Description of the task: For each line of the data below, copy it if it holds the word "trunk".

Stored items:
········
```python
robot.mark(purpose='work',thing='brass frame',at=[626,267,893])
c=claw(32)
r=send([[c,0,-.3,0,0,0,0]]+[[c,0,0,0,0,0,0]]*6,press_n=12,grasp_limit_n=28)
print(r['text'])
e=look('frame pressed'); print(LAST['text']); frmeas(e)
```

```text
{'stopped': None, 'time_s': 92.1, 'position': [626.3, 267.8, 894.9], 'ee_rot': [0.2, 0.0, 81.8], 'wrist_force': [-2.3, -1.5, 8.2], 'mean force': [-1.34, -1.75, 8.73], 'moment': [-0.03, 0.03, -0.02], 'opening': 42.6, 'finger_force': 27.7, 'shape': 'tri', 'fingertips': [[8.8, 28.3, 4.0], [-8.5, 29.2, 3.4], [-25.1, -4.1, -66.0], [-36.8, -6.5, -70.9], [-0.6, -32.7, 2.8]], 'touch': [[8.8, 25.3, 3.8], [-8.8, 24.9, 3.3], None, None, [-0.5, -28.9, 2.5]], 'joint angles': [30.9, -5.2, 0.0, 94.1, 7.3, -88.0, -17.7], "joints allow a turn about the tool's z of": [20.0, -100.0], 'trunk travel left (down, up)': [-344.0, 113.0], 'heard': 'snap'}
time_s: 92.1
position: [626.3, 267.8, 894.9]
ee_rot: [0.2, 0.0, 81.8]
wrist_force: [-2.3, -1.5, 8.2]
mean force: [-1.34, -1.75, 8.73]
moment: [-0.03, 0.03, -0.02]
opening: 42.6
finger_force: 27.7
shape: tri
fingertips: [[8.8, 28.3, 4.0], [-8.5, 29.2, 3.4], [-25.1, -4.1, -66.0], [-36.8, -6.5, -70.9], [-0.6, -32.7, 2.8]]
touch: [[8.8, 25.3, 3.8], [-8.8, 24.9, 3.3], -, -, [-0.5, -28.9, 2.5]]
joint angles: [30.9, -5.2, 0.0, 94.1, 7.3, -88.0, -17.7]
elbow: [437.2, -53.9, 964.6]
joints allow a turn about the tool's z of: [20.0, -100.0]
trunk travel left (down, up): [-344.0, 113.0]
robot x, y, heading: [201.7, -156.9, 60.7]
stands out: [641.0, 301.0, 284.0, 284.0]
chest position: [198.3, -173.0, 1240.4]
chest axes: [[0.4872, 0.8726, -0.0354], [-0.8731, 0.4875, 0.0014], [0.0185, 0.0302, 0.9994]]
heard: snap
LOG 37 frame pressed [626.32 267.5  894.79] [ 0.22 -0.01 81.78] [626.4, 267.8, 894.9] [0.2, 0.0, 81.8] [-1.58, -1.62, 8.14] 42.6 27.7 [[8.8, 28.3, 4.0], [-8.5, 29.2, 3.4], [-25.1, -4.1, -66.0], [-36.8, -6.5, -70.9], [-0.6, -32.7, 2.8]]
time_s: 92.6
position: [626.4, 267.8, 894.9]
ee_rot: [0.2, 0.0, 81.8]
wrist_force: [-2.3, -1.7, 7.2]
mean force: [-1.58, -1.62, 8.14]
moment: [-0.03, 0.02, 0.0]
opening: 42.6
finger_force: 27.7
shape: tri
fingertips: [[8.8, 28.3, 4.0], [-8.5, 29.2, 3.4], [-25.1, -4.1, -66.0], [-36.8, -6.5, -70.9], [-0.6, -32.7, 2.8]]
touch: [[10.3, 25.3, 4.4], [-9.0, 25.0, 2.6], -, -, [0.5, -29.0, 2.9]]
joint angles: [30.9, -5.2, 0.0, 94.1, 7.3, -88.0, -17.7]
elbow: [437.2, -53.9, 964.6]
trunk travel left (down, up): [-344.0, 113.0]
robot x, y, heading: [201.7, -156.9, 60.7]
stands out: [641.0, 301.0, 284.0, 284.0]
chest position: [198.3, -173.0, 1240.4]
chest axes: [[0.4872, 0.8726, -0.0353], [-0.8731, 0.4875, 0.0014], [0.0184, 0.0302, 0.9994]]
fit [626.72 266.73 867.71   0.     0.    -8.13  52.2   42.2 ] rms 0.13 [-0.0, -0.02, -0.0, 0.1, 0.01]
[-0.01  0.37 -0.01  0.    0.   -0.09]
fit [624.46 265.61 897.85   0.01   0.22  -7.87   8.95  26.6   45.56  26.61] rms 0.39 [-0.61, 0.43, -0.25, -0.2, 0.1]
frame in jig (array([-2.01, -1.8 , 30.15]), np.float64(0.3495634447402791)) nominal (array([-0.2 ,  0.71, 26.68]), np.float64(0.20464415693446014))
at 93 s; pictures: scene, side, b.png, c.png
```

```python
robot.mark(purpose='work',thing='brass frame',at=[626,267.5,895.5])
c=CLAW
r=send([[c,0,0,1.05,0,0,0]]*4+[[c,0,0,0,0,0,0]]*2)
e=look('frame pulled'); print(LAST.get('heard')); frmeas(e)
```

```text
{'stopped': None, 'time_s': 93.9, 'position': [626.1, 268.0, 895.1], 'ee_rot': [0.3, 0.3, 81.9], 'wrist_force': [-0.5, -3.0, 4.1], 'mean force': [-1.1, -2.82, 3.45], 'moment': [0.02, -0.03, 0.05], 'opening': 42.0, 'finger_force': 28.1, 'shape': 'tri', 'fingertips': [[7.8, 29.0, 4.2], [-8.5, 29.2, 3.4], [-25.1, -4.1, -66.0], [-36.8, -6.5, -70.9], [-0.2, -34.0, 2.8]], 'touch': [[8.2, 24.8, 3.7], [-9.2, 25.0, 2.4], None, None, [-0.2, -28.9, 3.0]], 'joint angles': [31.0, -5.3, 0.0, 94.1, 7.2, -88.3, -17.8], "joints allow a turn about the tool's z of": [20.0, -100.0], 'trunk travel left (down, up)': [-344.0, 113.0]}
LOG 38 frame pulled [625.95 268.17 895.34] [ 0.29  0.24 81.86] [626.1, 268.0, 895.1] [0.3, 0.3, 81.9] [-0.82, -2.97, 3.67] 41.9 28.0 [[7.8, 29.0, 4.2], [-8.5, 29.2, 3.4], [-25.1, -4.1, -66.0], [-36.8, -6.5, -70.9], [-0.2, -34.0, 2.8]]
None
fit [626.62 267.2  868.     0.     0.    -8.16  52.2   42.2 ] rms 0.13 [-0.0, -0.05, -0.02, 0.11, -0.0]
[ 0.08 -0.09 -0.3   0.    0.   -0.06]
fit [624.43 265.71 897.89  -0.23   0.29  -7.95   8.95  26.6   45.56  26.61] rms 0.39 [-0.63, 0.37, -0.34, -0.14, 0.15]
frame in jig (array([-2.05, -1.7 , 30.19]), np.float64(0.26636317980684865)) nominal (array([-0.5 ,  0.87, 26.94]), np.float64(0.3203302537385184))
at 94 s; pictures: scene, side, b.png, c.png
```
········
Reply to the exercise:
{'stopped': None, 'time_s': 92.1, 'position': [626.3, 267.8, 894.9], 'ee_rot': [0.2, 0.0, 81.8], 'wrist_force': [-2.3, -1.5, 8.2], 'mean force': [-1.34, -1.75, 8.73], 'moment': [-0.03, 0.03, -0.02], 'opening': 42.6, 'finger_force': 27.7, 'shape': 'tri', 'fingertips': [[8.8, 28.3, 4.0], [-8.5, 29.2, 3.4], [-25.1, -4.1, -66.0], [-36.8, -6.5, -70.9], [-0.6, -32.7, 2.8]], 'touch': [[8.8, 25.3, 3.8], [-8.8, 24.9, 3.3], None, None, [-0.5, -28.9, 2.5]], 'joint angles': [30.9, -5.2, 0.0, 94.1, 7.3, -88.0, -17.7], "joints allow a turn about the tool's z of": [20.0, -100.0], 'trunk travel left (down, up)': [-344.0, 113.0], 'heard': 'snap'}
trunk travel left (down, up): [-344.0, 113.0]
trunk travel left (down, up): [-344.0, 113.0]
{'stopped': None, 'time_s': 93.9, 'position': [626.1, 268.0, 895.1], 'ee_rot': [0.3, 0.3, 81.9], 'wrist_force': [-0.5, -3.0, 4.1], 'mean force': [-1.1, -2.82, 3.45], 'moment': [0.02, -0.03, 0.05], 'opening': 42.0, 'finger_force': 28.1, 'shape': 'tri', 'fingertips': [[7.8, 29.0, 4.2], [-8.5, 29.2, 3.4], [-25.1, -4.1, -66.0], [-36.8, -6.5, -70.9], [-0.2, -34.0, 2.8]], 'touch': [[8.2, 24.8, 3.7], [-9.2, 25.0, 2.4], None, None, [-0.2, -28.9, 3.0]], 'joint angles': [31.0, -5.3, 0.0, 94.1, 7.2, -88.3, -17.8], "joints allow a turn about the tool's z of": [20.0, -100.0], 'trunk travel left (down, up)': [-344.0, 113.0]}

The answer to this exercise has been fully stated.